After a discussion and debate between Cicero and Quintus about the Consuls and the voting rights of citizens, the manuscript breaks off.

Provenance of the text

Much like its sister work de re publica, de Legibus exists in fragmentary condition, with no work beyond the first half of Book Three known to survive. The remaining fragments of de Legibus are scattered in three volumes at the Bibliotheek der Rijksuniversiteit in Leiden, Netherlands.

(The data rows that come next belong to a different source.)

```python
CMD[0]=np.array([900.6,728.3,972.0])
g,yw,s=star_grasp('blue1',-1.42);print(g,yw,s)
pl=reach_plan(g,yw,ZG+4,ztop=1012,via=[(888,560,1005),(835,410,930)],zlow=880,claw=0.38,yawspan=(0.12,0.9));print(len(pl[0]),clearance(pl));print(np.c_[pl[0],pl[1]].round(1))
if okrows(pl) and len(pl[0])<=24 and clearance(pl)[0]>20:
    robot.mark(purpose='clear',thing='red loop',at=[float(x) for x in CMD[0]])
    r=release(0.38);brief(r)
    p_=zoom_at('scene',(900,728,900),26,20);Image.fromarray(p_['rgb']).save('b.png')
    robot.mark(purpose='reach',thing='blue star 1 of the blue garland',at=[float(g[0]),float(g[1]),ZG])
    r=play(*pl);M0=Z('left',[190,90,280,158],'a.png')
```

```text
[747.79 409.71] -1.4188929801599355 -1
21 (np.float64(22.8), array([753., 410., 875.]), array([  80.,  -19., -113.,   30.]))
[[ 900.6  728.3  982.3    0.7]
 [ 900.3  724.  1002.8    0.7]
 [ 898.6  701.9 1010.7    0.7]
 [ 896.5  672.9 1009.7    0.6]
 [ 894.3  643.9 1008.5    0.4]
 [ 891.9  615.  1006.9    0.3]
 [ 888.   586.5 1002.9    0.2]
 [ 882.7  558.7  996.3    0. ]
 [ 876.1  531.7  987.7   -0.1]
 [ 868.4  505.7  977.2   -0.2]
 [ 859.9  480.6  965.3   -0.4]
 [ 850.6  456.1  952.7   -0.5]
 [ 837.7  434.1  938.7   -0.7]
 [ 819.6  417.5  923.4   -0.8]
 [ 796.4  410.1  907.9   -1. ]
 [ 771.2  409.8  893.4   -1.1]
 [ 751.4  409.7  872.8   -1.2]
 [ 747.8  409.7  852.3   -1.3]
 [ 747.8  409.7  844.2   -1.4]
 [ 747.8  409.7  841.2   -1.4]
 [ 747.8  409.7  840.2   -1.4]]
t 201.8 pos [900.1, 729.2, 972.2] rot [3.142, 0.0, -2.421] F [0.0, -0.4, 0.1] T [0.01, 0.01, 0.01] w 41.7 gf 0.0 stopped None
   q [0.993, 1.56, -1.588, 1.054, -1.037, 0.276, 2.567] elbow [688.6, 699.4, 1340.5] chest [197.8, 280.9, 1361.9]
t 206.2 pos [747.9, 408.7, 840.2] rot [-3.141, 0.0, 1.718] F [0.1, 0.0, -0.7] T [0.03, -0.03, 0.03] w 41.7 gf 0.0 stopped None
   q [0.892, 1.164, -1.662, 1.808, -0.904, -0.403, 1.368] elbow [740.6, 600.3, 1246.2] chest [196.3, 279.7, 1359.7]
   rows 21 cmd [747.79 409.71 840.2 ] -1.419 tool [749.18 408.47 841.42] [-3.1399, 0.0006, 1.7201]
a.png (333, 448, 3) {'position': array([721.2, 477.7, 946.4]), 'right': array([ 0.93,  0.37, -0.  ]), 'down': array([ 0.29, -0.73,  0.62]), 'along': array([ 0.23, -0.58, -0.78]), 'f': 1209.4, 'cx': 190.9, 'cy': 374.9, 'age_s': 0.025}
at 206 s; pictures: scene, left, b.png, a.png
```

Further, issues of legibility and authenticity have been raised among researchers. Vienna Professor M. Zelzer in 1981 argued that the text as it is now known may have been transcribed out of a cursive copy at some point, incurring possible mistakes from the vagaries of the script. Others argue that the text was still in rough-draft form at the time of Cicero's murder in December 43 BC, and that it was still to be cleaned up and edited by the author. Much like de re publica, some material was recovered from the writings of others. Two passages were found used in the third- and fourth-century writer Lactantius's Divinae Institutiones, and one further paragraph has been located in Macrobius' Saturnalia.